Sunday, January 08, 2006

Horses Brawl at Norwich Arts Centre

Horses Brawl is a fairly recently-formed trio - Laura Cannell, Adrian Lever, and Jonathan Manton, playing recorders, crumhorns, violins, guitars, and 'cello. They bring a fresh and entertaining light to European mediaeval tunes and melodies, founded on scholarship and a serious knowledge of the music but with the addition of creativity and humour. On Saturday I went to see them at Norwich Arts Centre.
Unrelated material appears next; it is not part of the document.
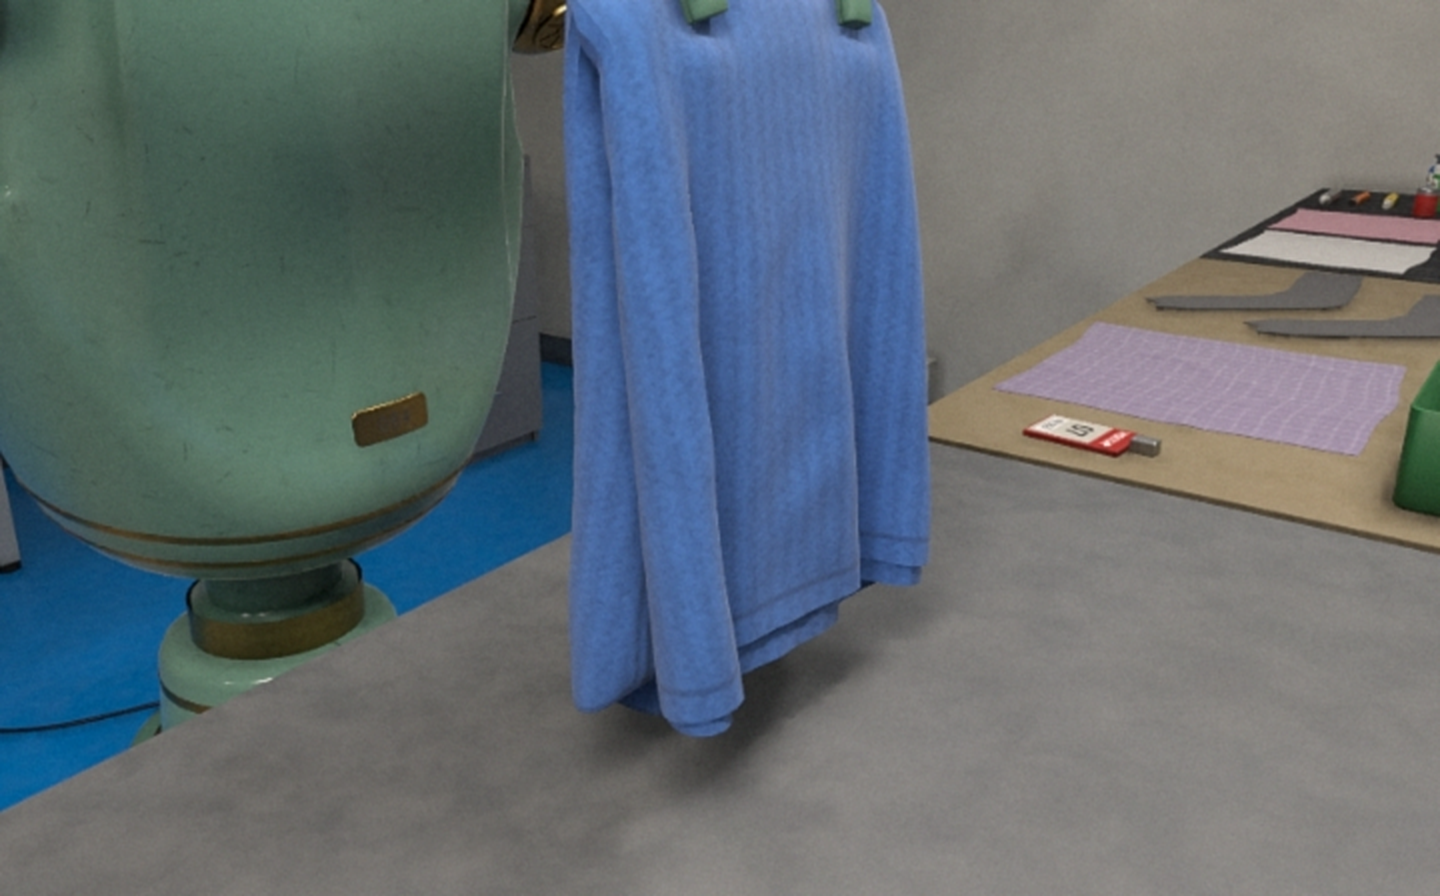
The programme began with a hopping dance, as Laura told us, adding "There's another one later, and it would really make me happy if anyone would have a hop during it"; and indeed three people did so, to their own round of applause. Laura created a drone-sound by playing two recorders at once. I had wondered how a repertoire based on mediaeval music, mainly dance tunes, would work on primarily modern instruments and without percussion. The answer is that they do have percussion. Guitar used percussively I've met before, but a 'cello used as a drum? Fear not for the safety of the lovely cello, though - Jon has stuck on a bright green taxdisc holder to protect the wood from his thumping.

They use the instruments in innovative ways to produce sounds which are reminiscient of mediaeval instruments - for example, the part that sounds so much like a hurdygurdy is in fact a violin played with the bow outside and around it. In one piece the guitar is bowed, too (Adrian's preparation is an amusing piece of stage business, entailing rather more rosin and squeaking strings than may be musically necessary). The cello is hit, slapped, tweaked, plucked, and slithered, as well as conventionally bowed; Jon even uses a plectrum at times. The result is an astounding range of textures. Of course, it helps that all three are superb musicians, with the accurate and warm ensemble that brings out the best in dance tunes.
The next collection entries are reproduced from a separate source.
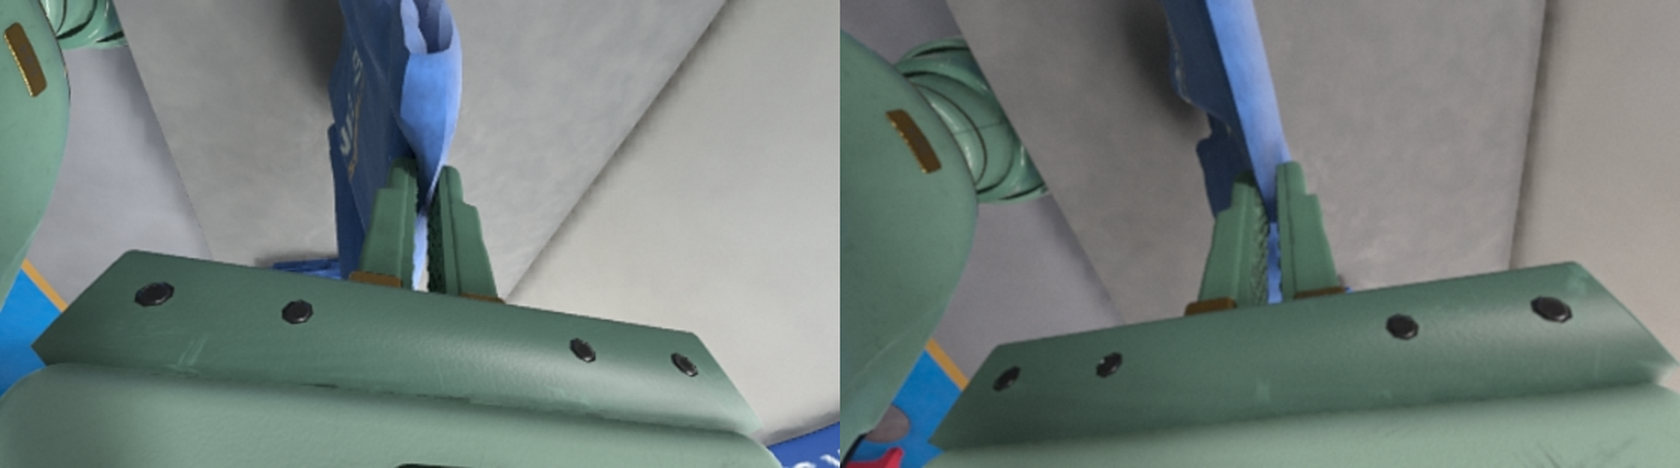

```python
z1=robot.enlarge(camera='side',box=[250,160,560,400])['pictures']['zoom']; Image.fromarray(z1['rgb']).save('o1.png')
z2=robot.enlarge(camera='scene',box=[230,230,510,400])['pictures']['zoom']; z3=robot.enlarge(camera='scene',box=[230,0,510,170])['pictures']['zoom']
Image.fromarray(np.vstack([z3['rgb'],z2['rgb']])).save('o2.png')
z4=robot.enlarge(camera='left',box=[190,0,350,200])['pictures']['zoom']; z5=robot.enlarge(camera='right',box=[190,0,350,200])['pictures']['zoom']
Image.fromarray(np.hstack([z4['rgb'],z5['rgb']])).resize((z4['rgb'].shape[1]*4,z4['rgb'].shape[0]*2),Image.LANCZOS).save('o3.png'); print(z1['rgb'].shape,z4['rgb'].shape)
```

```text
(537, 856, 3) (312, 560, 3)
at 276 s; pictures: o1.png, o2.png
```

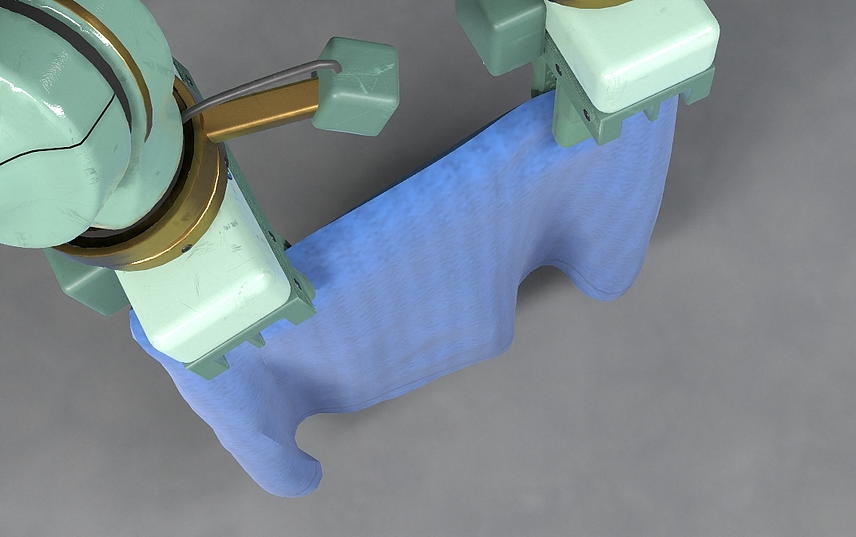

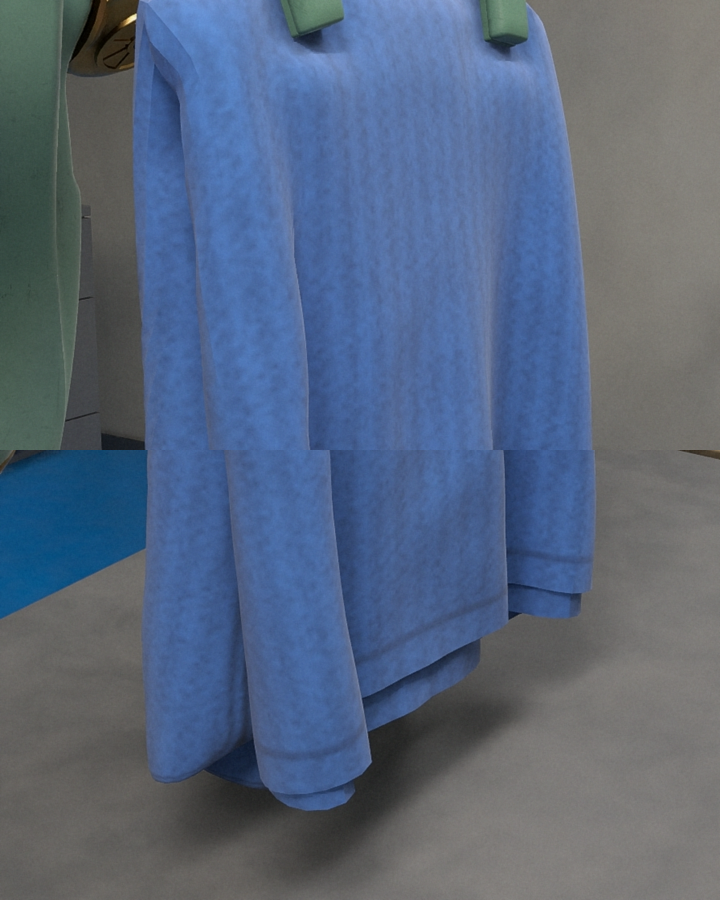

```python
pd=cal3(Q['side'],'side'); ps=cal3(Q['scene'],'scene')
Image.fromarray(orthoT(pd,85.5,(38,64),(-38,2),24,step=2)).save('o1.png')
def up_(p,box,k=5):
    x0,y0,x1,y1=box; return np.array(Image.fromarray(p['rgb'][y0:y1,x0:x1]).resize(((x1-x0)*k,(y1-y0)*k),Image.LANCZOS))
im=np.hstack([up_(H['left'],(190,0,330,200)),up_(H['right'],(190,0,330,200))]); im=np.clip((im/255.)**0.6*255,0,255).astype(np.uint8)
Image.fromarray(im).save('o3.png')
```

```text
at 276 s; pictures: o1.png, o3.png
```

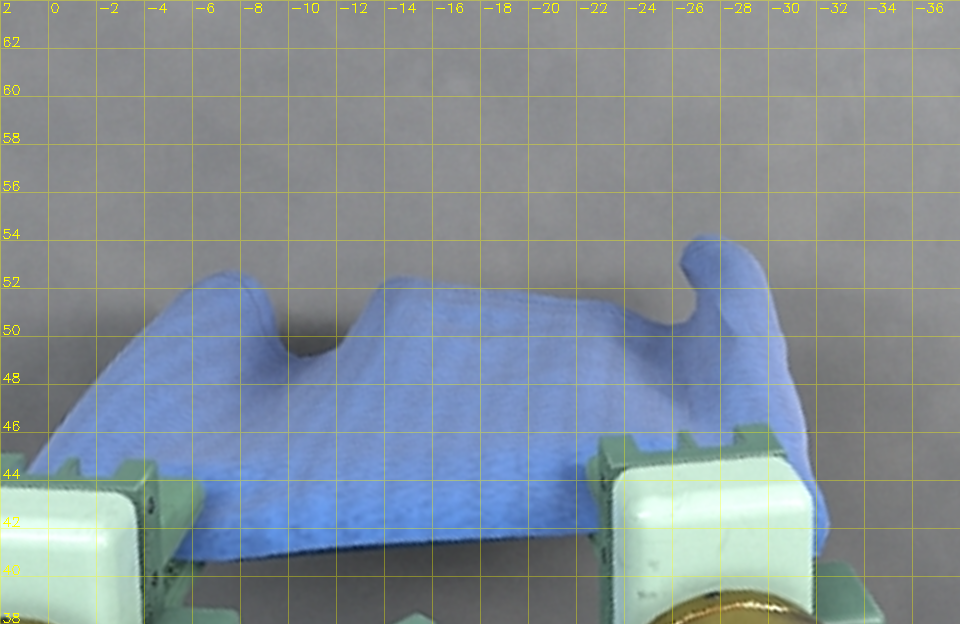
They have to tune between almost every piece - not because of the environment or dodgy strings, but because their arrangements call for so many different and unusual tunings. To pass the time while tuning, they make little jokes about needing to be rich enough to have a suite of guitars and 'cellos ready-prepared, and handed to them by attendants. Laura: "You'll miss all our tuning when we stop!" Jon: "Yes, and there's no tuning on the CD".

The mood varies from toe-tappingly jolly to sensually languorous and even to the strange and almost disturbing, as in the first part of Galliard (Branle des Chevaux); from traditional to Machaut to their own composed works. Most are neatly-paired tunes (in the style of folk-dance music), from various parts of Europe, as far as Istanbul.

This is historical performance brought into our times, giving us some feel for what the music must have been like for the original listeners. The hour passed very swiftly!